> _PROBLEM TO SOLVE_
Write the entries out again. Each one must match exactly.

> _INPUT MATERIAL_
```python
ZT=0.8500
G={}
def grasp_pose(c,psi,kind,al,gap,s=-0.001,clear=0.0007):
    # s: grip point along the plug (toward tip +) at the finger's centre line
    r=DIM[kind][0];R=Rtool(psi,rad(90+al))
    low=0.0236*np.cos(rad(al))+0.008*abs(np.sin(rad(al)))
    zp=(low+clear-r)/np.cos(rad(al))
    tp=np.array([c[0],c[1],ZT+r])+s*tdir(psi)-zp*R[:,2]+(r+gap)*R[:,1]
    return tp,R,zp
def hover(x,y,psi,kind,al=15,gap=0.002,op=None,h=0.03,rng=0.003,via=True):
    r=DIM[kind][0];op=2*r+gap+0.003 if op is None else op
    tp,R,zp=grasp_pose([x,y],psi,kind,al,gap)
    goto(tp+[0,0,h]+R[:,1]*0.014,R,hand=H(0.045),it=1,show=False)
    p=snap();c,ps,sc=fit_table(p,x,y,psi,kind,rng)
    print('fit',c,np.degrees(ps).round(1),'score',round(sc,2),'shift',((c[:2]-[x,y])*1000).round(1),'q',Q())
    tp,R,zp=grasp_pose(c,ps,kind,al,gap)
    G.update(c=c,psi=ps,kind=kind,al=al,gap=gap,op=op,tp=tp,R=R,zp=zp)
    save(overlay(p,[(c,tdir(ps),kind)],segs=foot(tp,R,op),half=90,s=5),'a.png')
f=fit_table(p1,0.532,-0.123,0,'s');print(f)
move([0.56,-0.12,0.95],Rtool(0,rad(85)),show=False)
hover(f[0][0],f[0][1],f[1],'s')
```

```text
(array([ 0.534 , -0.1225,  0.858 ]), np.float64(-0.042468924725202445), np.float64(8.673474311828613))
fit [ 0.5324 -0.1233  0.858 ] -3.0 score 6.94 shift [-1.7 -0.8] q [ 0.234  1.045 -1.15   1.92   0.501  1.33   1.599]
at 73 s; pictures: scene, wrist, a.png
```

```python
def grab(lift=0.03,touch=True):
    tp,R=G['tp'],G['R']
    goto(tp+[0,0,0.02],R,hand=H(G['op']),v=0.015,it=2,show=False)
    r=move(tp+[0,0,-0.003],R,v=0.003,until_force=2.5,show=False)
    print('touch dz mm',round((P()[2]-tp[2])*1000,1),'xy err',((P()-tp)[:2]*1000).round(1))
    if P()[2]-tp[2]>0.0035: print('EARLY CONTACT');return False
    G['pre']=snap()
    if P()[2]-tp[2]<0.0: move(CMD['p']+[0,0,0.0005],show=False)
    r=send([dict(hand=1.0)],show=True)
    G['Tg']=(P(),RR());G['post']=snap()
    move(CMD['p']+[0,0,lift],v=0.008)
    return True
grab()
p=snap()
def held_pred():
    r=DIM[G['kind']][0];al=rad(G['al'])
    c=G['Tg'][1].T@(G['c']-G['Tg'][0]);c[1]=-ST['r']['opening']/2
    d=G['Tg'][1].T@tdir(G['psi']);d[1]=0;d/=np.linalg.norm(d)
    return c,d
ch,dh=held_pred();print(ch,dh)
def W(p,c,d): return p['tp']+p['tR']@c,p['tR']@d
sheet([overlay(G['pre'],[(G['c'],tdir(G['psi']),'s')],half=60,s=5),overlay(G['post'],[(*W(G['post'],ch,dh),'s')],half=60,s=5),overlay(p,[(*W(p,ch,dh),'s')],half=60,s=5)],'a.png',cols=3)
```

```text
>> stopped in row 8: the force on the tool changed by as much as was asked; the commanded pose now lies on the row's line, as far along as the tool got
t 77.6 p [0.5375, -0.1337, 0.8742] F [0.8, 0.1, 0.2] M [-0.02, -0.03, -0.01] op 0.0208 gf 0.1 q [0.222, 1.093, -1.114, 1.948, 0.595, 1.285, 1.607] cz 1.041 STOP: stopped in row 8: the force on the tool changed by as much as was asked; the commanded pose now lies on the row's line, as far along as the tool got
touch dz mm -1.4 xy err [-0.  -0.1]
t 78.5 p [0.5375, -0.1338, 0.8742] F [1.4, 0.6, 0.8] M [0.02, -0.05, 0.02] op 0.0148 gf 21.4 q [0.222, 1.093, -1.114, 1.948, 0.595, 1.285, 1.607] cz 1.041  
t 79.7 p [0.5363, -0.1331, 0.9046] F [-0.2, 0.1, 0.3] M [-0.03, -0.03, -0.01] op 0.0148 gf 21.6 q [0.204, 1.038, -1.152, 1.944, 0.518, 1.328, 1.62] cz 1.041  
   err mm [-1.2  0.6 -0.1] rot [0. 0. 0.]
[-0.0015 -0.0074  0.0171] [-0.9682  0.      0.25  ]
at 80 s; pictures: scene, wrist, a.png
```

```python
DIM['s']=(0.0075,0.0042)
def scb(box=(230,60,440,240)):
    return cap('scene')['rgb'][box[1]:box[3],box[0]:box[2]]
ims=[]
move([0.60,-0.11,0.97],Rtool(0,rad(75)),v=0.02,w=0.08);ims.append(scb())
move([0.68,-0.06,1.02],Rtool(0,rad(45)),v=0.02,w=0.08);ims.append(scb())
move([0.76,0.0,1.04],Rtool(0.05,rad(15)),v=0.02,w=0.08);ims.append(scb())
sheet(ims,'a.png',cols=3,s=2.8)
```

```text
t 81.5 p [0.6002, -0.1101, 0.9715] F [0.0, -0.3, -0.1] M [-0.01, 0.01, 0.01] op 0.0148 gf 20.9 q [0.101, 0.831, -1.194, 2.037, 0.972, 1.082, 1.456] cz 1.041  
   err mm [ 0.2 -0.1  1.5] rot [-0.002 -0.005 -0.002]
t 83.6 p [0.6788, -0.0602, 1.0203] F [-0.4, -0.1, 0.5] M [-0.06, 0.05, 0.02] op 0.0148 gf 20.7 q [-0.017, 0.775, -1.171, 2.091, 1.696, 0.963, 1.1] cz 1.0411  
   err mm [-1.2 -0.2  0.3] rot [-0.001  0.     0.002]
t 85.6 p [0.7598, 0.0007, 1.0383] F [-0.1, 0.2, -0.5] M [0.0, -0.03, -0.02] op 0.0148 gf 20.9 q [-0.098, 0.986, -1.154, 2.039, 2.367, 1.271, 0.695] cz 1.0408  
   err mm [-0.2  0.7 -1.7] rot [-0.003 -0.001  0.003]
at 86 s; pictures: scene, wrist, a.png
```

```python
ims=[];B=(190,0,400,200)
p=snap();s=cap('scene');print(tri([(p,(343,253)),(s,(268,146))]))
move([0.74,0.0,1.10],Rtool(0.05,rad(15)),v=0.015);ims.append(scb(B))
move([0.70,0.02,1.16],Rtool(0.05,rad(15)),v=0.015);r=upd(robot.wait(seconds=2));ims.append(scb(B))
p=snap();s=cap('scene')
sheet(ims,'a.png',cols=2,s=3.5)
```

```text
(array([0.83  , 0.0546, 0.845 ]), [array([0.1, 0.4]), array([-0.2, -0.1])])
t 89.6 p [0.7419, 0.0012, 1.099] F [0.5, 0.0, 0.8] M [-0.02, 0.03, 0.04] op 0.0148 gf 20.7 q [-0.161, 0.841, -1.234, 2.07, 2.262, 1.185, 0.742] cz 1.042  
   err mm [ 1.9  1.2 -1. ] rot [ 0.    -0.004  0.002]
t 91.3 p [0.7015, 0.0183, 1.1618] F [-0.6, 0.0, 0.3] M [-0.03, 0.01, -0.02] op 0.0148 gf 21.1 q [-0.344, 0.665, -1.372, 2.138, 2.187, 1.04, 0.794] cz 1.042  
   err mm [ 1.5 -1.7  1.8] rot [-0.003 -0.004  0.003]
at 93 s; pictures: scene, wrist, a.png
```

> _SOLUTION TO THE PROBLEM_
```python
ZT=0.8500
G={}
def grasp_pose(c,psi,kind,al,gap,s=-0.001,clear=0.0007):
    # s: grip point along the plug (toward tip +) at the finger's centre line
    r=DIM[kind][0];R=Rtool(psi,rad(90+al))
    low=0.0236*np.cos(rad(al))+0.008*abs(np.sin(rad(al)))
    zp=(low+clear-r)/np.cos(rad(al))
    tp=np.array([c[0],c[1],ZT+r])+s*tdir(psi)-zp*R[:,2]+(r+gap)*R[:,1]
    return tp,R,zp
def hover(x,y,psi,kind,al=15,gap=0.002,op=None,h=0.03,rng=0.003,via=True):
    r=DIM[kind][0];op=2*r+gap+0.003 if op is None else op
    tp,R,zp=grasp_pose([x,y],psi,kind,al,gap)
    goto(tp+[0,0,h]+R[:,1]*0.014,R,hand=H(0.045),it=1,show=False)
    p=snap();c,ps,sc=fit_table(p,x,y,psi,kind,rng)
    print('fit',c,np.degrees(ps).round(1),'score',round(sc,2),'shift',((c[:2]-[x,y])*1000).round(1),'q',Q())
    tp,R,zp=grasp_pose(c,ps,kind,al,gap)
    G.update(c=c,psi=ps,kind=kind,al=al,gap=gap,op=op,tp=tp,R=R,zp=zp)
    save(overlay(p,[(c,tdir(ps),kind)],segs=foot(tp,R,op),half=90,s=5),'a.png')
f=fit_table(p1,0.532,-0.123,0,'s');print(f)
move([0.56,-0.12,0.95],Rtool(0,rad(85)),show=False)
hover(f[0][0],f[0][1],f[1],'s')
```

```text
(array([ 0.534 , -0.1225,  0.858 ]), np.float64(-0.042468924725202445), np.float64(8.673474311828613))
fit [ 0.5324 -0.1233  0.858 ] -3.0 score 6.94 shift [-1.7 -0.8] q [ 0.234  1.045 -1.15   1.92   0.501  1.33   1.599]
at 73 s; pictures: scene, wrist, a.png
```

```python
def grab(lift=0.03,touch=True):
    tp,R=G['tp'],G['R']
    goto(tp+[0,0,0.02],R,hand=H(G['op']),v=0.015,it=2,show=False)
    r=move(tp+[0,0,-0.003],R,v=0.003,until_force=2.5,show=False)
    print('touch dz mm',round((P()[2]-tp[2])*1000,1),'xy err',((P()-tp)[:2]*1000).round(1))
    if P()[2]-tp[2]>0.0035: print('EARLY CONTACT');return False
    G['pre']=snap()
    if P()[2]-tp[2]<0.0: move(CMD['p']+[0,0,0.0005],show=False)
    r=send([dict(hand=1.0)],show=True)
    G['Tg']=(P(),RR());G['post']=snap()
    move(CMD['p']+[0,0,lift],v=0.008)
    return True
grab()
p=snap()
def held_pred():
    r=DIM[G['kind']][0];al=rad(G['al'])
    c=G['Tg'][1].T@(G['c']-G['Tg'][0]);c[1]=-ST['r']['opening']/2
    d=G['Tg'][1].T@tdir(G['psi']);d[1]=0;d/=np.linalg.norm(d)
    return c,d
ch,dh=held_pred();print(ch,dh)
def W(p,c,d): return p['tp']+p['tR']@c,p['tR']@d
sheet([overlay(G['pre'],[(G['c'],tdir(G['psi']),'s')],half=60,s=5),overlay(G['post'],[(*W(G['post'],ch,dh),'s')],half=60,s=5),overlay(p,[(*W(p,ch,dh),'s')],half=60,s=5)],'a.png',cols=3)
```

```text
>> stopped in row 8: the force on the tool changed by as much as was asked; the commanded pose now lies on the row's line, as far along as the tool got
t 77.6 p [0.5375, -0.1337, 0.8742] F [0.8, 0.1, 0.2] M [-0.02, -0.03, -0.01] op 0.0208 gf 0.1 q [0.222, 1.093, -1.114, 1.948, 0.595, 1.285, 1.607] cz 1.041 STOP: stopped in row 8: the force on the tool changed by as much as was asked; the commanded pose now lies on the row's line, as far along as the tool got
touch dz mm -1.4 xy err [-0.  -0.1]
t 78.5 p [0.5375, -0.1338, 0.8742] F [1.4, 0.6, 0.8] M [0.02, -0.05, 0.02] op 0.0148 gf 21.4 q [0.222, 1.093, -1.114, 1.948, 0.595, 1.285, 1.607] cz 1.041  
t 79.7 p [0.5363, -0.1331, 0.9046] F [-0.2, 0.1, 0.3] M [-0.03, -0.03, -0.01] op 0.0148 gf 21.6 q [0.204, 1.038, -1.152, 1.944, 0.518, 1.328, 1.62] cz 1.041  
   err mm [-1.2  0.6 -0.1] rot [0. 0. 0.]
[-0.0015 -0.0074  0.0171] [-0.9682  0.      0.25  ]
at 80 s; pictures: scene, wrist, a.png
```

```python
DIM['s']=(0.0075,0.0042)
def scb(box=(230,60,440,240)):
    return cap('scene')['rgb'][box[1]:box[3],box[0]:box[2]]
ims=[]
move([0.60,-0.11,0.97],Rtool(0,rad(75)),v=0.02,w=0.08);ims.append(scb())
move([0.68,-0.06,1.02],Rtool(0,rad(45)),v=0.02,w=0.08);ims.append(scb())
move([0.76,0.0,1.04],Rtool(0.05,rad(15)),v=0.02,w=0.08);ims.append(scb())
sheet(ims,'a.png',cols=3,s=2.8)
```

```text
t 81.5 p [0.6002, -0.1101, 0.9715] F [0.0, -0.3, -0.1] M [-0.01, 0.01, 0.01] op 0.0148 gf 20.9 q [0.101, 0.831, -1.194, 2.037, 0.972, 1.082, 1.456] cz 1.041  
   err mm [ 0.2 -0.1  1.5] rot [-0.002 -0.005 -0.002]
t 83.6 p [0.6788, -0.0602, 1.0203] F [-0.4, -0.1, 0.5] M [-0.06, 0.05, 0.02] op 0.0148 gf 20.7 q [-0.017, 0.775, -1.171, 2.091, 1.696, 0.963, 1.1] cz 1.0411  
   err mm [-1.2 -0.2  0.3] rot [-0.001  0.     0.002]
t 85.6 p [0.7598, 0.0007, 1.0383] F [-0.1, 0.2, -0.5] M [0.0, -0.03, -0.02] op 0.0148 gf 20.9 q [-0.098, 0.986, -1.154, 2.039, 2.367, 1.271, 0.695] cz 1.0408  
   err mm [-0.2  0.7 -1.7] rot [-0.003 -0.001  0.003]
at 86 s; pictures: scene, wrist, a.png
```

```python
ims=[];B=(190,0,400,200)
p=snap();s=cap('scene');print(tri([(p,(343,253)),(s,(268,146))]))
move([0.74,0.0,1.10],Rtool(0.05,rad(15)),v=0.015);ims.append(scb(B))
move([0.70,0.02,1.16],Rtool(0.05,rad(15)),v=0.015);r=upd(robot.wait(seconds=2));ims.append(scb(B))
p=snap();s=cap('scene')
sheet(ims,'a.png',cols=2,s=3.5)
```

```text
(array([0.83  , 0.0546, 0.845 ]), [array([0.1, 0.4]), array([-0.2, -0.1])])
t 89.6 p [0.7419, 0.0012, 1.099] F [0.5, 0.0, 0.8] M [-0.02, 0.03, 0.04] op 0.0148 gf 20.7 q [-0.161, 0.841, -1.234, 2.07, 2.262, 1.185, 0.742] cz 1.042  
   err mm [ 1.9  1.2 -1. ] rot [ 0.    -0.004  0.002]
t 91.3 p [0.7015, 0.0183, 1.1618] F [-0.6, 0.0, 0.3] M [-0.03, 0.01, -0.02] op 0.0148 gf 21.1 q [-0.344, 0.665, -1.372, 2.138, 2.187, 1.04, 0.794] cz 1.042  
   err mm [ 1.5 -1.7  1.8] rot [-0.003 -0.004  0.003]
at 93 s; pictures: scene, wrist, a.png
```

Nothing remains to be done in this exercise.